On October 25, the Consumer Financial Protection Bureau (CFPB) released its "Project Catalyst Report: Promoting Consumer-Friendly Innovation." ("CFPB Report"). The CFPB Report reviews what the CFPB "has learned about a range of marketplace developments that may hold the potential for consumer benefits" impacting underserved consumers. Insurance companies may be able to address the same issues and provide similar benefits through innovation.
Consumer Saving
One issue the CFPB aims to understand is how to promote saving among consumers. In collaboration with the CFPB, American Express tested several strategies to encourage consumers to set money aside in a savings account, "including marketing via email or direct mail, with messages touting the benefits of saving, and a $10 financial incentive for meeting a savings goal of $150 within three months." Key findings of the program were: (i) simple methods of encouraging consumers to set aside funds were effective, (ii) offering even a small financial incentive for meeting a savings goal within a period of time increased savings by over 100 percent, and (iii) savings continued even after the program ended. These findings reflect that consumers can be encouraged to increase retirement saving. Encouragement could take the form of regular consumer engagement as well as a bonus or other incentive to consumers for incremental savings over time.
Cash Flow Management
The CFPB is also focusing on the challenge consumers face from
mismatches in the timing of cash flows due to uneven or unexpected
changes in their income and expenses. Several FinTech companies are
"developing various tools to help address this mismatch or
time lag between expenses and income." Innovations include
tools to: (i) facilitate access to accrued wages earlier than the
regular payday, (ii) smooth a consumer's income by allowing the
consumer to put aside earnings from above-average pay periods to
supplement earnings from below-average pay periods, and (iii)

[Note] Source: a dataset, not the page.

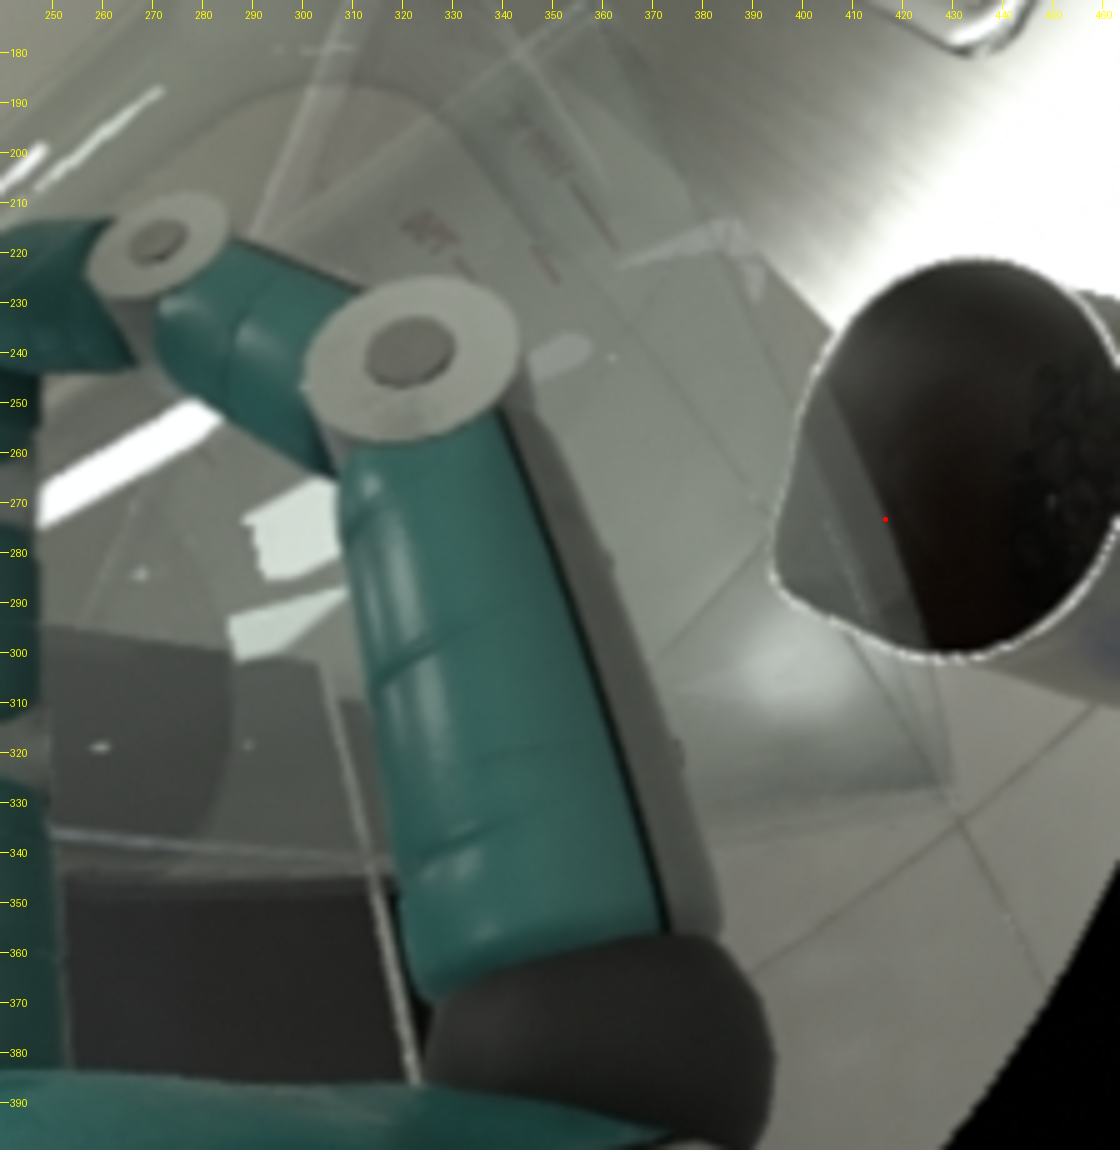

deduct a portion of consumers' wages in order to apply the
funds to a consumer's recurring payments. While these cash
management tools focus on income from earnings, similar tools may
be effective for retirement income planning by allowing retirees to
match the timing of expenses due with income from their retirement
products.
The CFPB Report reflects opportunities for insurance companies to
develop tools and products that encourage retirement savings and
help retirees take income from their retirement assets in a manner
that matches their expense patterns.